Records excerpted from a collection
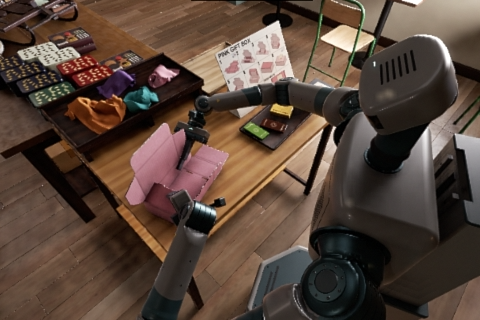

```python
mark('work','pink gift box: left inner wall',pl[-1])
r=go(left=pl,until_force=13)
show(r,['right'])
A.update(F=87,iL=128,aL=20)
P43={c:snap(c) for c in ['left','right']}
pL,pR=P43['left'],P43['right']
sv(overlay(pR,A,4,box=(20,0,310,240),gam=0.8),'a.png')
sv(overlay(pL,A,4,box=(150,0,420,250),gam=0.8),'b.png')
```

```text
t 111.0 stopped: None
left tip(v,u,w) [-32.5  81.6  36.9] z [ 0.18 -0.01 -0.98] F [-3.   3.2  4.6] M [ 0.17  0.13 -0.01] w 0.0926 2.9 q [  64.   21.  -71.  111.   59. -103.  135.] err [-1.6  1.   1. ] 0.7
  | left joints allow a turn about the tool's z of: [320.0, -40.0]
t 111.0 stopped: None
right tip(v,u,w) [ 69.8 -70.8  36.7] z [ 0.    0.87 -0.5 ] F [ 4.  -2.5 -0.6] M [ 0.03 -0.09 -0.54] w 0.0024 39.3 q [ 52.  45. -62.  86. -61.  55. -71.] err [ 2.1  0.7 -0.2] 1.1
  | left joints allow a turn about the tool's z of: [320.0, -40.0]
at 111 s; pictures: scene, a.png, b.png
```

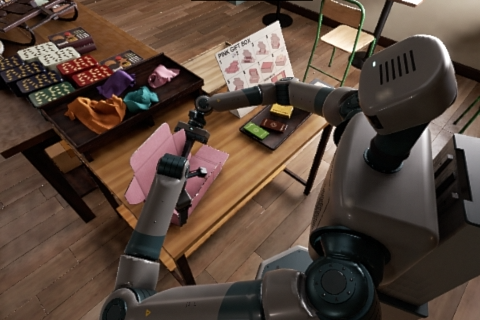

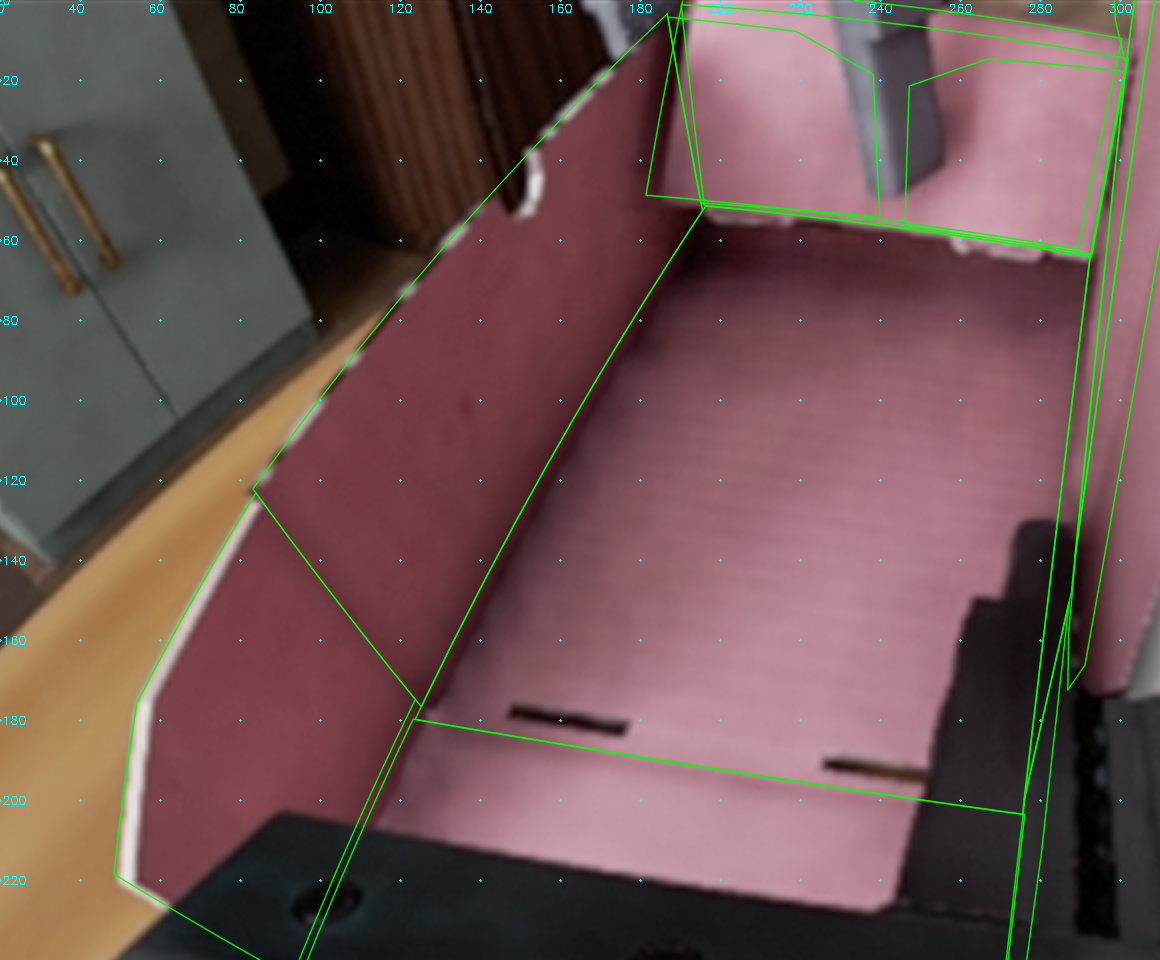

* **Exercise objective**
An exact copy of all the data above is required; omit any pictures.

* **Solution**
```python
mark('work','pink gift box: left inner wall',pl[-1])
r=go(left=pl,until_force=13)
show(r,['right'])
A.update(F=87,iL=128,aL=20)
P43={c:snap(c) for c in ['left','right']}
pL,pR=P43['left'],P43['right']
sv(overlay(pR,A,4,box=(20,0,310,240),gam=0.8),'a.png')
sv(overlay(pL,A,4,box=(150,0,420,250),gam=0.8),'b.png')
```

```text
t 111.0 stopped: None
left tip(v,u,w) [-32.5  81.6  36.9] z [ 0.18 -0.01 -0.98] F [-3.   3.2  4.6] M [ 0.17  0.13 -0.01] w 0.0926 2.9 q [  64.   21.  -71.  111.   59. -103.  135.] err [-1.6  1.   1. ] 0.7
  | left joints allow a turn about the tool's z of: [320.0, -40.0]
t 111.0 stopped: None
right tip(v,u,w) [ 69.8 -70.8  36.7] z [ 0.    0.87 -0.5 ] F [ 4.  -2.5 -0.6] M [ 0.03 -0.09 -0.54] w 0.0024 39.3 q [ 52.  45. -62.  86. -61.  55. -71.] err [ 2.1  0.7 -0.2] 1.1
  | left joints allow a turn about the tool's z of: [320.0, -40.0]
at 111 s; pictures: scene, a.png, b.png
```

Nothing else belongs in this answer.